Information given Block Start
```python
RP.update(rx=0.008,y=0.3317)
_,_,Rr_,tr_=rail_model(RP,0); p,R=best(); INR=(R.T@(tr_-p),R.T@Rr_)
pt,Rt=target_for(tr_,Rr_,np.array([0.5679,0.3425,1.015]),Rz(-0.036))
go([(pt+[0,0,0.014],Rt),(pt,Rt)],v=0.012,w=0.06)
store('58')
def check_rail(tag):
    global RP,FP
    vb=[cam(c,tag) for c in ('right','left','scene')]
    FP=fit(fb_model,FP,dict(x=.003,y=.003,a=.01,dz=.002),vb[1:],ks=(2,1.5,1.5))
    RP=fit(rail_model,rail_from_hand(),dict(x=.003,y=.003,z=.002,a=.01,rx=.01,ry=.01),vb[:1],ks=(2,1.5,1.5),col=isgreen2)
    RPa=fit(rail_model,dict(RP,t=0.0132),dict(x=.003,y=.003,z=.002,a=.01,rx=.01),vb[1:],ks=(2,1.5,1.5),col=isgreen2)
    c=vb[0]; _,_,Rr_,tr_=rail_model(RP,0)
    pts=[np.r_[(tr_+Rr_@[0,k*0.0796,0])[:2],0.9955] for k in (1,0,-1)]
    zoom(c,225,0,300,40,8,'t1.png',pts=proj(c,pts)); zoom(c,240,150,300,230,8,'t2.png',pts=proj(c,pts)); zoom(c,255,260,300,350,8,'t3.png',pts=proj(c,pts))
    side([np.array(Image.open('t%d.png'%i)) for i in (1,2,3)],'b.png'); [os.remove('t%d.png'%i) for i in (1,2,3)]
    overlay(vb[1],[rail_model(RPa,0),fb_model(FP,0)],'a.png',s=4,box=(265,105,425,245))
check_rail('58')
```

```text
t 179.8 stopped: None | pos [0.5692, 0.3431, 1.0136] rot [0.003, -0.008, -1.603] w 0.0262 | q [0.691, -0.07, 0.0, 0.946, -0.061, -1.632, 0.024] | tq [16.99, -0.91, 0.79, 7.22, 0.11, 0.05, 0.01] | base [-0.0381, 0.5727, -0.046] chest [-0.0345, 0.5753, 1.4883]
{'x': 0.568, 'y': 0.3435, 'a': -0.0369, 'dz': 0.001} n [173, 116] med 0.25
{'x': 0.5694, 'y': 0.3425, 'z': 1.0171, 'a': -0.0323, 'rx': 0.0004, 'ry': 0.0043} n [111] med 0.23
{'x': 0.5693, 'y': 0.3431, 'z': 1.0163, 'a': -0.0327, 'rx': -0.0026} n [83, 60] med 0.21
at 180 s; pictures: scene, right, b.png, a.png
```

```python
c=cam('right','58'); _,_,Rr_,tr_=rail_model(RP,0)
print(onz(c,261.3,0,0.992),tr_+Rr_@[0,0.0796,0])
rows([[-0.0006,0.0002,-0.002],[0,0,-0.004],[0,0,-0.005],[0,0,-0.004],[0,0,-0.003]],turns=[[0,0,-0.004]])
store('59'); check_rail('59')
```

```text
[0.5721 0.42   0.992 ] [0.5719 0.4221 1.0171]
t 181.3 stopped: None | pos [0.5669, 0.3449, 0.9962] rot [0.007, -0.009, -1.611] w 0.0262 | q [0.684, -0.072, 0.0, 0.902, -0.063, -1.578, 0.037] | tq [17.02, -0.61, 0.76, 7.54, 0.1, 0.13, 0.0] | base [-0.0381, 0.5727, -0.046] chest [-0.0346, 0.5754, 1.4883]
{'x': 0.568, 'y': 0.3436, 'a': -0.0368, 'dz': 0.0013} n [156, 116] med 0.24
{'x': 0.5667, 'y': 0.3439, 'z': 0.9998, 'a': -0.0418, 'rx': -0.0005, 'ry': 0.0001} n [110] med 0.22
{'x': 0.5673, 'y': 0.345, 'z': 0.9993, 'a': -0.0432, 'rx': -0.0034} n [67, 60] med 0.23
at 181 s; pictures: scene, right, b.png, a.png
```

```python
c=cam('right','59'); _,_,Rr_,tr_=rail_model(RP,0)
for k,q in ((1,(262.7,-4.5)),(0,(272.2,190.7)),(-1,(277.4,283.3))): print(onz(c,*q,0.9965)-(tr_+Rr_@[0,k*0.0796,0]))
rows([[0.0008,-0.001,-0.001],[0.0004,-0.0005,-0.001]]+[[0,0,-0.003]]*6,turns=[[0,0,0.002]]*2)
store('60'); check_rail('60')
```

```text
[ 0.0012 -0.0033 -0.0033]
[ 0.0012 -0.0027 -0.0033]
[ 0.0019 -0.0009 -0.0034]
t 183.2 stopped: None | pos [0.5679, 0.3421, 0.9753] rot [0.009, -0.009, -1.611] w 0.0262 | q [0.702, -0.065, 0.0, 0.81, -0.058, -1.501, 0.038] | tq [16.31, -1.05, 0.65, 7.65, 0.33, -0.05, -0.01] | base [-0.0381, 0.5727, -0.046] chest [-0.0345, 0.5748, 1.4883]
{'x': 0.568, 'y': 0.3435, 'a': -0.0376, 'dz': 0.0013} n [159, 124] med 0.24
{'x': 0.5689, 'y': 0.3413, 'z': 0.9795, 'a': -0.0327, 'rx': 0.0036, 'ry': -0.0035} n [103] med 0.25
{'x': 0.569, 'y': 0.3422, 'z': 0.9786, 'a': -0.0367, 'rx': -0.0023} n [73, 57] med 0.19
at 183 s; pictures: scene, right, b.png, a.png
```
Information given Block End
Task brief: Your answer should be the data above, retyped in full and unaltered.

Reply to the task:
```python
RP.update(rx=0.008,y=0.3317)
_,_,Rr_,tr_=rail_model(RP,0); p,R=best(); INR=(R.T@(tr_-p),R.T@Rr_)
pt,Rt=target_for(tr_,Rr_,np.array([0.5679,0.3425,1.015]),Rz(-0.036))
go([(pt+[0,0,0.014],Rt),(pt,Rt)],v=0.012,w=0.06)
store('58')
def check_rail(tag):
    global RP,FP
    vb=[cam(c,tag) for c in ('right','left','scene')]
    FP=fit(fb_model,FP,dict(x=.003,y=.003,a=.01,dz=.002),vb[1:],ks=(2,1.5,1.5))
    RP=fit(rail_model,rail_from_hand(),dict(x=.003,y=.003,z=.002,a=.01,rx=.01,ry=.01),vb[:1],ks=(2,1.5,1.5),col=isgreen2)
    RPa=fit(rail_model,dict(RP,t=0.0132),dict(x=.003,y=.003,z=.002,a=.01,rx=.01),vb[1:],ks=(2,1.5,1.5),col=isgreen2)
    c=vb[0]; _,_,Rr_,tr_=rail_model(RP,0)
    pts=[np.r_[(tr_+Rr_@[0,k*0.0796,0])[:2],0.9955] for k in (1,0,-1)]
    zoom(c,225,0,300,40,8,'t1.png',pts=proj(c,pts)); zoom(c,240,150,300,230,8,'t2.png',pts=proj(c,pts)); zoom(c,255,260,300,350,8,'t3.png',pts=proj(c,pts))
    side([np.array(Image.open('t%d.png'%i)) for i in (1,2,3)],'b.png'); [os.remove('t%d.png'%i) for i in (1,2,3)]
    overlay(vb[1],[rail_model(RPa,0),fb_model(FP,0)],'a.png',s=4,box=(265,105,425,245))
check_rail('58')
```

```text
t 179.8 stopped: None | pos [0.5692, 0.3431, 1.0136] rot [0.003, -0.008, -1.603] w 0.0262 | q [0.691, -0.07, 0.0, 0.946, -0.061, -1.632, 0.024] | tq [16.99, -0.91, 0.79, 7.22, 0.11, 0.05, 0.01] | base [-0.0381, 0.5727, -0.046] chest [-0.0345, 0.5753, 1.4883]
{'x': 0.568, 'y': 0.3435, 'a': -0.0369, 'dz': 0.001} n [173, 116] med 0.25
{'x': 0.5694, 'y': 0.3425, 'z': 1.0171, 'a': -0.0323, 'rx': 0.0004, 'ry': 0.0043} n [111] med 0.23
{'x': 0.5693, 'y': 0.3431, 'z': 1.0163, 'a': -0.0327, 'rx': -0.0026} n [83, 60] med 0.21
at 180 s; pictures: scene, right, b.png, a.png
```

```python
c=cam('right','58'); _,_,Rr_,tr_=rail_model(RP,0)
print(onz(c,261.3,0,0.992),tr_+Rr_@[0,0.0796,0])
rows([[-0.0006,0.0002,-0.002],[0,0,-0.004],[0,0,-0.005],[0,0,-0.004],[0,0,-0.003]],turns=[[0,0,-0.004]])
store('59'); check_rail('59')
```

```text
[0.5721 0.42   0.992 ] [0.5719 0.4221 1.0171]
t 181.3 stopped: None | pos [0.5669, 0.3449, 0.9962] rot [0.007, -0.009, -1.611] w 0.0262 | q [0.684, -0.072, 0.0, 0.902, -0.063, -1.578, 0.037] | tq [17.02, -0.61, 0.76, 7.54, 0.1, 0.13, 0.0] | base [-0.0381, 0.5727, -0.046] chest [-0.0346, 0.5754, 1.4883]
{'x': 0.568, 'y': 0.3436, 'a': -0.0368, 'dz': 0.0013} n [156, 116] med 0.24
{'x': 0.5667, 'y': 0.3439, 'z': 0.9998, 'a': -0.0418, 'rx': -0.0005, 'ry': 0.0001} n [110] med 0.22
{'x': 0.5673, 'y': 0.345, 'z': 0.9993, 'a': -0.0432, 'rx': -0.0034} n [67, 60] med 0.23
at 181 s; pictures: scene, right, b.png, a.png
```

```python
c=cam('right','59'); _,_,Rr_,tr_=rail_model(RP,0)
for k,q in ((1,(262.7,-4.5)),(0,(272.2,190.7)),(-1,(277.4,283.3))): print(onz(c,*q,0.9965)-(tr_+Rr_@[0,k*0.0796,0]))
rows([[0.0008,-0.001,-0.001],[0.0004,-0.0005,-0.001]]+[[0,0,-0.003]]*6,turns=[[0,0,0.002]]*2)
store('60'); check_rail('60')
```

```text
[ 0.0012 -0.0033 -0.0033]
[ 0.0012 -0.0027 -0.0033]
[ 0.0019 -0.0009 -0.0034]
t 183.2 stopped: None | pos [0.5679, 0.3421, 0.9753] rot [0.009, -0.009, -1.611] w 0.0262 | q [0.702, -0.065, 0.0, 0.81, -0.058, -1.501, 0.038] | tq [16.31, -1.05, 0.65, 7.65, 0.33, -0.05, -0.01] | base [-0.0381, 0.5727, -0.046] chest [-0.0345, 0.5748, 1.4883]
{'x': 0.568, 'y': 0.3435, 'a': -0.0376, 'dz': 0.0013} n [159, 124] med 0.24
{'x': 0.5689, 'y': 0.3413, 'z': 0.9795, 'a': -0.0327, 'rx': 0.0036, 'ry': -0.0035} n [103] med 0.25
{'x': 0.569, 'y': 0.3422, 'z': 0.9786, 'a': -0.0367, 'rx': -0.0023} n [73, 57] med 0.19
at 183 s; pictures: scene, right, b.png, a.png
```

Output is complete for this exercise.